Planning and Back-Chat

I have been a Producer, both internal and external and that has taught me to look over project plans very carefully.

This is not really a project, it’s a hobbyist endeavour, a way of throwing off the professional shackles and processes learned over the last quarter of a century plus. If I was wearing a project manager’s hat, I’d be asking all sorts of questions, like:

“What are you trying to build?”

“Who is your ‘customer'”?

“What are the benefits of this product?”

“What are the risks?”

And so forth. These are questions I routinely ask of developers, and here I am just hacking away in hope. So what am I trying to build?

Essentially, a playroom. That’s how the room editor will start and it will then grow into the game itself.

And the first thing one asks of a playroom is, what will be the form of the playroom? And that gave me another decision to add to the list – rooms can be of variable sizes.

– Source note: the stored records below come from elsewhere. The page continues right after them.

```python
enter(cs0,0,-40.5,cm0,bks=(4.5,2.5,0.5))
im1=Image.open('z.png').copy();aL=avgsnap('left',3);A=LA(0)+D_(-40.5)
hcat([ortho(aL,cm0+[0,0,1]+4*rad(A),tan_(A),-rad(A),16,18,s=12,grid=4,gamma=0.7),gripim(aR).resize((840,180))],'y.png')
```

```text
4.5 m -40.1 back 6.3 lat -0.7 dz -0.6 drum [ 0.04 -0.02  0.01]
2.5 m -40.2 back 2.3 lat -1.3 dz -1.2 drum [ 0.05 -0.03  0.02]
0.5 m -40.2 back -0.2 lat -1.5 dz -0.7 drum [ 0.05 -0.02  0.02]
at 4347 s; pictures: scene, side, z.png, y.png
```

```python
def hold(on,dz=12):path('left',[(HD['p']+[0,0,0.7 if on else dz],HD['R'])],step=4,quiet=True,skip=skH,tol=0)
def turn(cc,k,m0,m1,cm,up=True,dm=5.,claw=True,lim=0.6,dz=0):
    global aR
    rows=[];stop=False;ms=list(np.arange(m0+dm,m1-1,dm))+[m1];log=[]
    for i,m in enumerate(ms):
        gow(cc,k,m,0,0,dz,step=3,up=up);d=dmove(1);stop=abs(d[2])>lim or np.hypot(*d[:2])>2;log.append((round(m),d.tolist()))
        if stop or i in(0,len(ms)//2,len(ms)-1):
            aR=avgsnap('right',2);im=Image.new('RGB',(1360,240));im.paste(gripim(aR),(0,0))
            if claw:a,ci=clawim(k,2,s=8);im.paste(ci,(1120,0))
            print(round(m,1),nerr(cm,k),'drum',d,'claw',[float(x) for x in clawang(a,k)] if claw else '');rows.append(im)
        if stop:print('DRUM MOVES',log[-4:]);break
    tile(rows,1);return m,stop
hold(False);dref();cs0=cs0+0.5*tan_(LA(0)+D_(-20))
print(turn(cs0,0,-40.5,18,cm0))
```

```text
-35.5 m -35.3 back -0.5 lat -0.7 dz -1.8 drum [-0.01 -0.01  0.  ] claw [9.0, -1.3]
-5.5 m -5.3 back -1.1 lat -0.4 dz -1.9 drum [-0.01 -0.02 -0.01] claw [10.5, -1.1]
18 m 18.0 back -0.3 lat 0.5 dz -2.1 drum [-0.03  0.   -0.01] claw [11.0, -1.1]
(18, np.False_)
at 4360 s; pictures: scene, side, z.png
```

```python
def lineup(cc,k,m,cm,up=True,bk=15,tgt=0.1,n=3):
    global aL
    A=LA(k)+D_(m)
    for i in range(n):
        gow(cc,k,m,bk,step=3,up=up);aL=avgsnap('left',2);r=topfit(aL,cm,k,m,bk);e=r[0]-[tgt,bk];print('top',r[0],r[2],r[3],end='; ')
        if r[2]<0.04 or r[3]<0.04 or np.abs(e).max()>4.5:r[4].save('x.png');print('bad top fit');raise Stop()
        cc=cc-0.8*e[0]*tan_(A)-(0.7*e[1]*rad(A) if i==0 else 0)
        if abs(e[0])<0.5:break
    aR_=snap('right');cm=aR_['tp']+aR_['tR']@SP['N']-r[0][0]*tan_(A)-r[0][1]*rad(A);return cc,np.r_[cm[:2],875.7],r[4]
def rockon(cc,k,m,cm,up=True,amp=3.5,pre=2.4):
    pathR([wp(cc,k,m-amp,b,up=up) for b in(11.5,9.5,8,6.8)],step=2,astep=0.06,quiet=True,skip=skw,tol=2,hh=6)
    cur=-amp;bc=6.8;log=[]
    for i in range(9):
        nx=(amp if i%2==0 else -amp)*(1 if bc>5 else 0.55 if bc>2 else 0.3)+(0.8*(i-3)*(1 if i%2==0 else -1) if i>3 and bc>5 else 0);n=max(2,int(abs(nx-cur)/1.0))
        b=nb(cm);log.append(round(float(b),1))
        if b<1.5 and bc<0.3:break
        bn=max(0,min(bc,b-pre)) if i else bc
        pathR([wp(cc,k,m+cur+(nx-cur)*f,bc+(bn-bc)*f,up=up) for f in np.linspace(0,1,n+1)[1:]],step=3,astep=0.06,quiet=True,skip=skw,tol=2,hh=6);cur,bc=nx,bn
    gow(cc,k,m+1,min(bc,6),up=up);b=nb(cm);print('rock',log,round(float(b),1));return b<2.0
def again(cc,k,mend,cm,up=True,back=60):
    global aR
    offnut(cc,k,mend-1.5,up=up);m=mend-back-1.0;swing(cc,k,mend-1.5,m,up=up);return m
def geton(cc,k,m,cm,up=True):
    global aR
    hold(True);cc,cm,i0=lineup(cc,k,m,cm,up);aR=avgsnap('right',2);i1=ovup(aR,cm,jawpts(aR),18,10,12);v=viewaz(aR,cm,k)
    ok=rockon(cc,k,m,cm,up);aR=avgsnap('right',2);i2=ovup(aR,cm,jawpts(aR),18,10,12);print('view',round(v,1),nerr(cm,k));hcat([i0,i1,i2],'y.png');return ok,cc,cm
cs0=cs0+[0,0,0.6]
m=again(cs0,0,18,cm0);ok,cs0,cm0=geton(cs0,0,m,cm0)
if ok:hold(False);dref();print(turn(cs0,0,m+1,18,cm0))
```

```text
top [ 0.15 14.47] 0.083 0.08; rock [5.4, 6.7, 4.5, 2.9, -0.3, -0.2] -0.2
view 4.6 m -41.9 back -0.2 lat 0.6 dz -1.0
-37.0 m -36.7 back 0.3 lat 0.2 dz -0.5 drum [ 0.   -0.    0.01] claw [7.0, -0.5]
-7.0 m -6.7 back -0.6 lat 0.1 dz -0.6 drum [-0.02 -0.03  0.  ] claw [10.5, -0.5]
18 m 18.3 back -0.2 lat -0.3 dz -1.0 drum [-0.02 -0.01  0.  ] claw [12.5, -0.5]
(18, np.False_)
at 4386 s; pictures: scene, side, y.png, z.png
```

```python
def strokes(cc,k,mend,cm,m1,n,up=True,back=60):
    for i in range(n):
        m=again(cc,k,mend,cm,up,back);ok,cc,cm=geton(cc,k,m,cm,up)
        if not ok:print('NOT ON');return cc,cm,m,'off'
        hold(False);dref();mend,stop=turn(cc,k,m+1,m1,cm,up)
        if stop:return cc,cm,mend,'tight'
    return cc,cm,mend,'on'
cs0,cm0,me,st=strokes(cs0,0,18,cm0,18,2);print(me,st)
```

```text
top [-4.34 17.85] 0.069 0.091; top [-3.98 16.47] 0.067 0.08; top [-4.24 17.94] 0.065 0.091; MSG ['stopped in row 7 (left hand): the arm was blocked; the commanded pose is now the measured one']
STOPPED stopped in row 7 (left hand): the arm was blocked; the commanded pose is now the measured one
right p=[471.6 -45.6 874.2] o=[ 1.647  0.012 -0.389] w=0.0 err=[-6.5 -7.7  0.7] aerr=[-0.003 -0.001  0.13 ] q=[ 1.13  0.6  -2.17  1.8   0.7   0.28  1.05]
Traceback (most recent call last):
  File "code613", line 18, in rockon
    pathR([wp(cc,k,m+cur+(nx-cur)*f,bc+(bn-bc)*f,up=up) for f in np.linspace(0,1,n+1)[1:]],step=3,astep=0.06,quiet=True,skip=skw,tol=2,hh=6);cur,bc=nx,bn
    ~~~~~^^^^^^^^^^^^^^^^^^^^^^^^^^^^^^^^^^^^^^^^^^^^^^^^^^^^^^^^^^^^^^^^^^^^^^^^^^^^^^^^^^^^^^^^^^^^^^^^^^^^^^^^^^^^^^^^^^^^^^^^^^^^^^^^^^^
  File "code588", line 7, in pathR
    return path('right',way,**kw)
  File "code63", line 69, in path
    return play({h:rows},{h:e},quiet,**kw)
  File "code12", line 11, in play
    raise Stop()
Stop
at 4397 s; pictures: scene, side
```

Another thing I was thinking about (infuriating how I go off on tangents, isn’t it?) was the knock-on effects of certain verbs. More on this soon, but first, a series on what I would have told the me of 25 years ago.

Back-chat #1:

“Label all your wires, label all your plugs, label all your PSUs, keep the wires untangled using any number of mechanisms and keep them separate, in compartments, or hanging off nails individually. “

I’d tell the me of 25 years ago to use the fancy Dymo Labelmanager too, but they didn’t exist back then, along with David Allen’s GTD system, without which I’d probably drown.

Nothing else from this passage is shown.